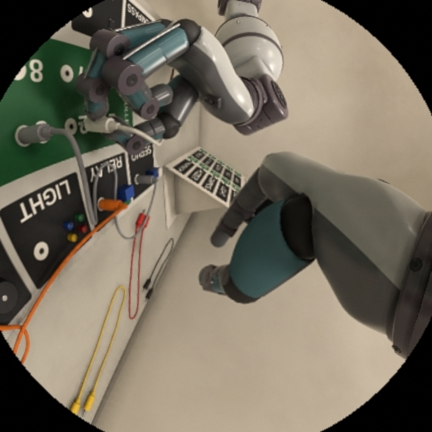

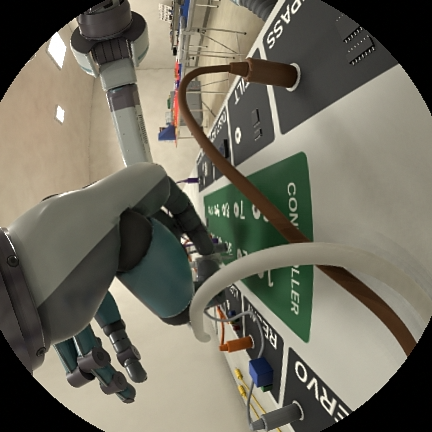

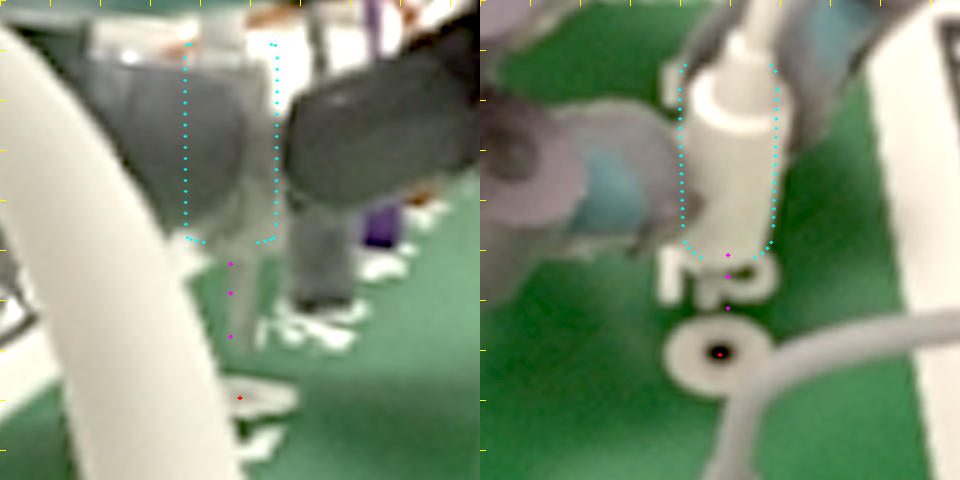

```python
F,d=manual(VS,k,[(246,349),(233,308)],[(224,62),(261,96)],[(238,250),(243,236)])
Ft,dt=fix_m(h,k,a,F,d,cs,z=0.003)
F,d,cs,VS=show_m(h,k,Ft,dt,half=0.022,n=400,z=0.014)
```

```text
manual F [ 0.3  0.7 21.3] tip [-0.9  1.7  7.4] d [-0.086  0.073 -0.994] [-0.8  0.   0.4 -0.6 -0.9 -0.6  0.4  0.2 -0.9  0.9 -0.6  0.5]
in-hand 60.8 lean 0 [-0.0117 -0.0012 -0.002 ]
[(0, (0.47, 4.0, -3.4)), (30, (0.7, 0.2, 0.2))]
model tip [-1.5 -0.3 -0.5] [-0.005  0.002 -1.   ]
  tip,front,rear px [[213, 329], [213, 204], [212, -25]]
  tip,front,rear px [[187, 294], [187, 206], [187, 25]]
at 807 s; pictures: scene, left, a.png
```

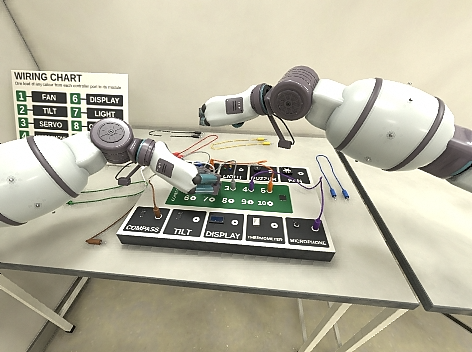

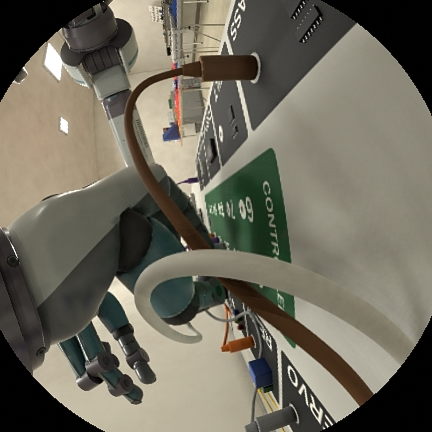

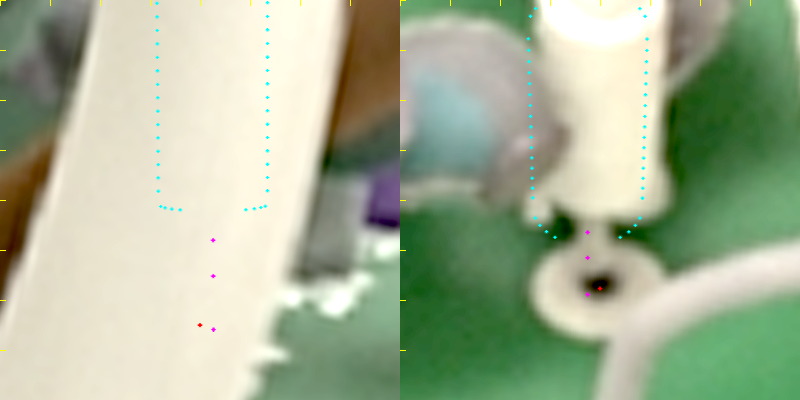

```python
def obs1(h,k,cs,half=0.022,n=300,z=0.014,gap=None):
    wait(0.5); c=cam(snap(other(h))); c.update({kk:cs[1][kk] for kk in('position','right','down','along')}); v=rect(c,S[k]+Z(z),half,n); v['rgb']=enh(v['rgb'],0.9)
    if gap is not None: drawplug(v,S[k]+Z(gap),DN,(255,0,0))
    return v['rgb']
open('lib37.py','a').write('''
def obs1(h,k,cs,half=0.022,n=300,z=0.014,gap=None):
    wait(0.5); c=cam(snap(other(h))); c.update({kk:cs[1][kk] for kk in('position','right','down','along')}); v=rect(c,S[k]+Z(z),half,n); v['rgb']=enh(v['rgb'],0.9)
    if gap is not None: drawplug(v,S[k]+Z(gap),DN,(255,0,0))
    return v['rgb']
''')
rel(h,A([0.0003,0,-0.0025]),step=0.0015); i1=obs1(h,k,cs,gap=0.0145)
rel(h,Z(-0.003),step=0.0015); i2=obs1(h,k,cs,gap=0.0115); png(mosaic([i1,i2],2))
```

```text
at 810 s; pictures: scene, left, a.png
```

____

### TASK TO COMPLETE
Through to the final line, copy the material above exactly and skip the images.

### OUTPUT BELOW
```python
F,d=manual(VS,k,[(246,349),(233,308)],[(224,62),(261,96)],[(238,250),(243,236)])
Ft,dt=fix_m(h,k,a,F,d,cs,z=0.003)
F,d,cs,VS=show_m(h,k,Ft,dt,half=0.022,n=400,z=0.014)
```

```text
manual F [ 0.3  0.7 21.3] tip [-0.9  1.7  7.4] d [-0.086  0.073 -0.994] [-0.8  0.   0.4 -0.6 -0.9 -0.6  0.4  0.2 -0.9  0.9 -0.6  0.5]
in-hand 60.8 lean 0 [-0.0117 -0.0012 -0.002 ]
[(0, (0.47, 4.0, -3.4)), (30, (0.7, 0.2, 0.2))]
model tip [-1.5 -0.3 -0.5] [-0.005  0.002 -1.   ]
  tip,front,rear px [[213, 329], [213, 204], [212, -25]]
  tip,front,rear px [[187, 294], [187, 206], [187, 25]]
at 807 s; pictures: scene, left, a.png
```




```python
def obs1(h,k,cs,half=0.022,n=300,z=0.014,gap=None):
    wait(0.5); c=cam(snap(other(h))); c.update({kk:cs[1][kk] for kk in('position','right','down','along')}); v=rect(c,S[k]+Z(z),half,n); v['rgb']=enh(v['rgb'],0.9)
    if gap is not None: drawplug(v,S[k]+Z(gap),DN,(255,0,0))
    return v['rgb']
open('lib37.py','a').write('''
def obs1(h,k,cs,half=0.022,n=300,z=0.014,gap=None):
    wait(0.5); c=cam(snap(other(h))); c.update({kk:cs[1][kk] for kk in('position','right','down','along')}); v=rect(c,S[k]+Z(z),half,n); v['rgb']=enh(v['rgb'],0.9)
    if gap is not None: drawplug(v,S[k]+Z(gap),DN,(255,0,0))
    return v['rgb']
''')
rel(h,A([0.0003,0,-0.0025]),step=0.0015); i1=obs1(h,k,cs,gap=0.0145)
rel(h,Z(-0.003),step=0.0015); i2=obs1(h,k,cs,gap=0.0115); png(mosaic([i1,i2],2))
```

```text
at 810 s; pictures: scene, left, a.png
```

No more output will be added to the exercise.